European Case Law Identifier: ECLI:AT:OGH0002:2022:008OBS00007.22W.0629.000
Spruch:
Die außerordentliche Revision wird gemäß § 508a Abs 2 ZPO mangels der Voraussetzungen des § 502 Abs 1 ZPO zurückgewiesen.
Begründung:
Rechtliche Beurteilung
[1] Der anspruchsberechtigte Personenkreis nach § 1 Abs 1 IESG stellt ua auf Arbeitnehmer und insoweit auf den Arbeitnehmerbegriff des Arbeitsvertragsrechts ab. Wurden durch den Arbeitnehmer überwiegend Arbeitgeberfunktionen ausgeübt, ist eine Arbeitnehmereigenschaft nicht gegeben (RIS‑Justiz RS0076462).

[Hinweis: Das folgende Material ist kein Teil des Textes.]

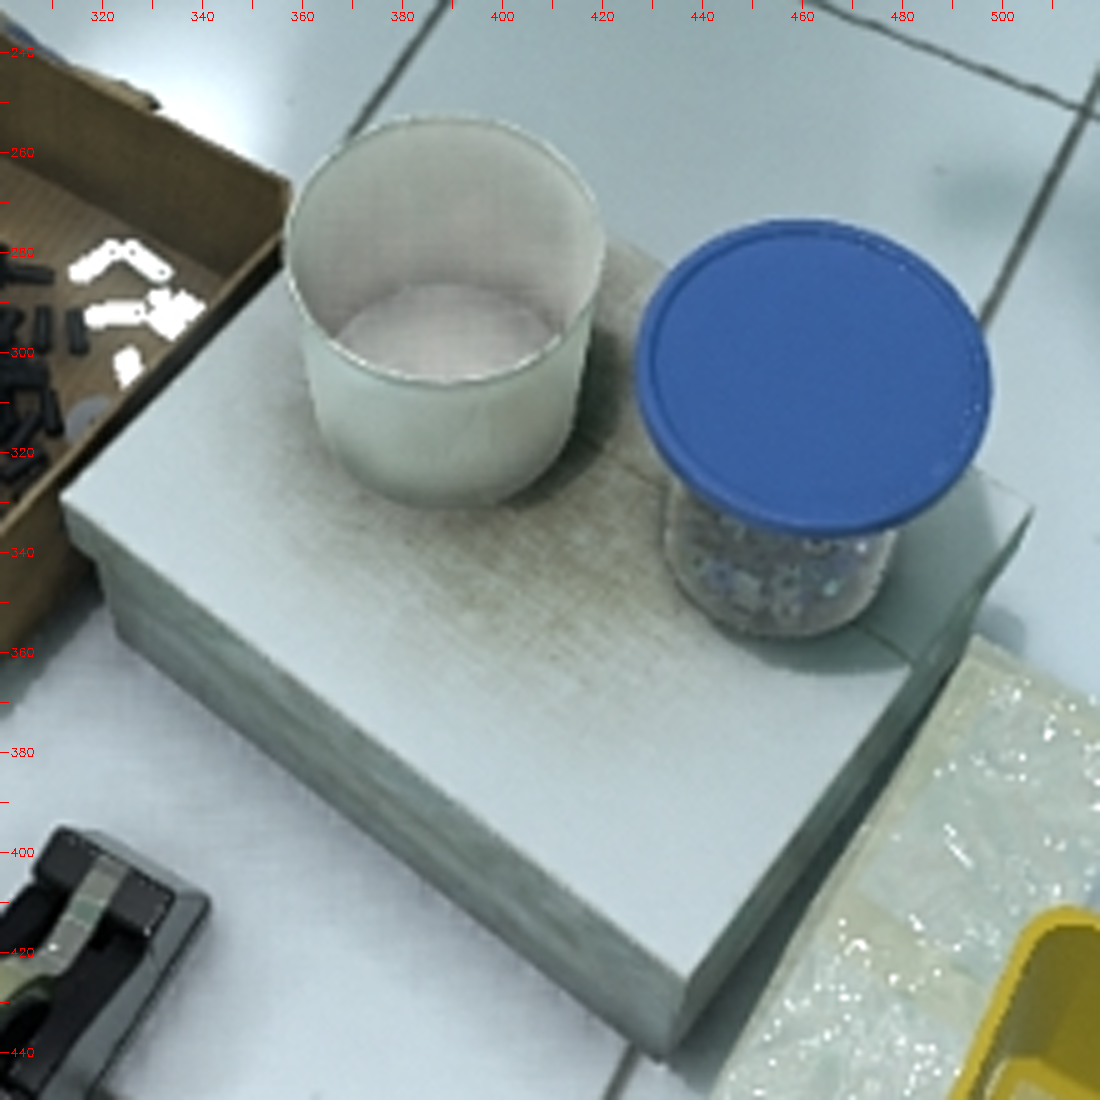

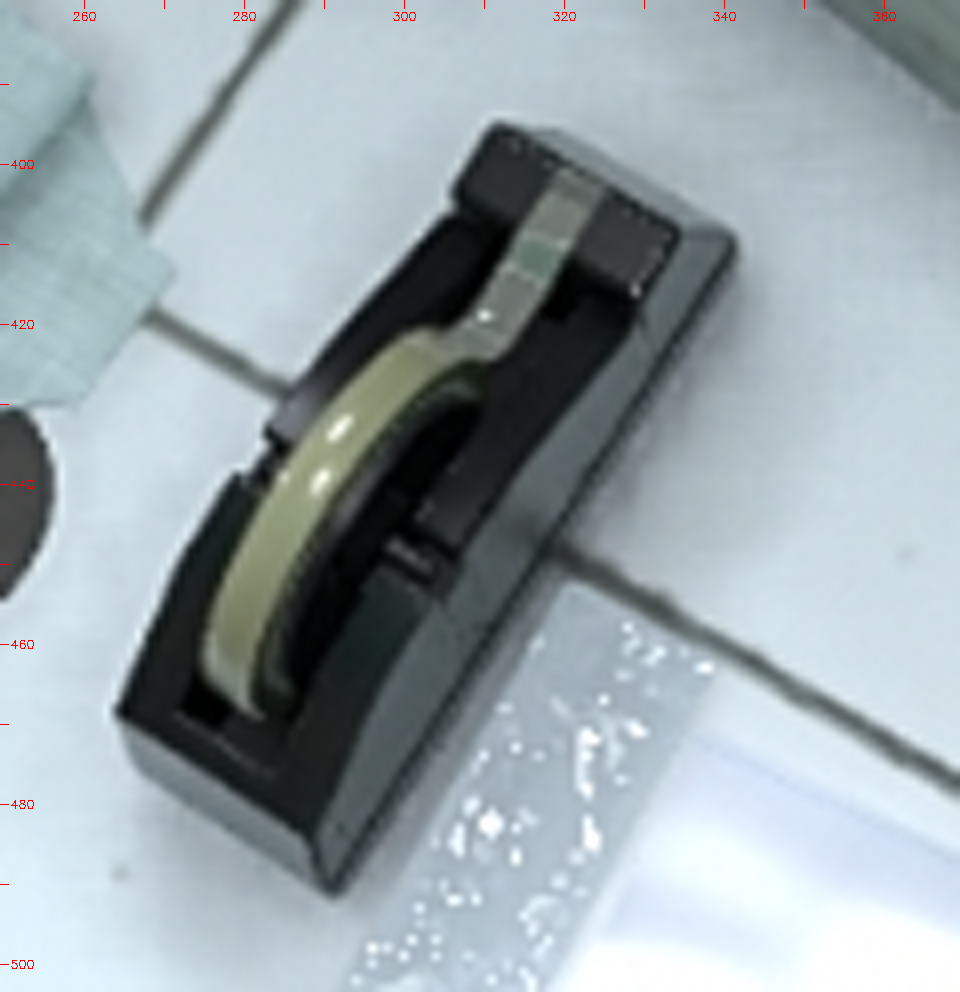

Unternehmerische Tätigkeit im Sinn erheblicher rechtlicher und faktischer Einflussmöglichkeiten auf die Willensbildung eines Unternehmens ist nicht vom Schutzbereich des IESG erfasst (8 ObS 3/14w).
[2] Bereits in der Entscheidung 8 ObS 8/13d hat der Oberste Gerichtshof zu einem geschäftsführenden Gesellschafter ausgesprochen, dass es für die Abgrenzung zwischen einem freien Dienstnehmer und einem Unternehmer nur auf die wirtschaftliche Bestimmungsbefugnis ankommen könne. Wenn dem Geschäftsführer selbst ein erheblicher, selbstbestimmter Einfluss auf die Willensbildung in der Generalversammlung zukomme, sei es auch nur rein faktisch, und sich sein Handeln nicht primär als Verwaltung fremden Gesellschaftsvermögens im Interesse der Gesellschafter, sondern als unternehmerische Tätigkeit unter Verfolgung eigener Vorstellungen und wirtschaftlicher Interessen darstelle, sei er weder Arbeitnehmer noch freier Dienstnehmer im arbeitsrechtlichen Sinn. Die Übernahme des unternehmerischen Risikos spreche als wesentlicher Aspekt für die Arbeitgeberstellung und gegen ein (auch nur freies) Dienstverhältnis.
[3] Die Beantwortung der Frage, ob ein Geschäftsführer als (freier) Dienstnehmer oder unternehmerisch tätig war, hängt typischerweise von den Umständen des Einzelfalls ab. Sie ist im Revisionsverfahren nur dann überprüfbar, wenn im Interesse der Rechtssicherheit ein grober Fehler bei der Auslegung der anzuwendenden Rechtsnorm korrigiert werden müsste.
[4] Die Entscheidung des Berufungsgerichts steht mit den dargestellten Grundsätzen der Rechtsprechung im Einklang. Soweit die außerordentliche Revision davon ausgeht, dass die Klägerin wenigstens in früheren Jahren in ihrer Rolle als Gesellschafter-Geschäftsführerin in persönlicher Abhängigkeit wie eine Arbeitnehmerin agiert habe, verlässt sie den Boden des bindend festgestellten Sachverhalts. Eine erhebliche Rechtsfrage im Sinn des § 502 Abs 1 ZPO wird damit nicht angesprochen.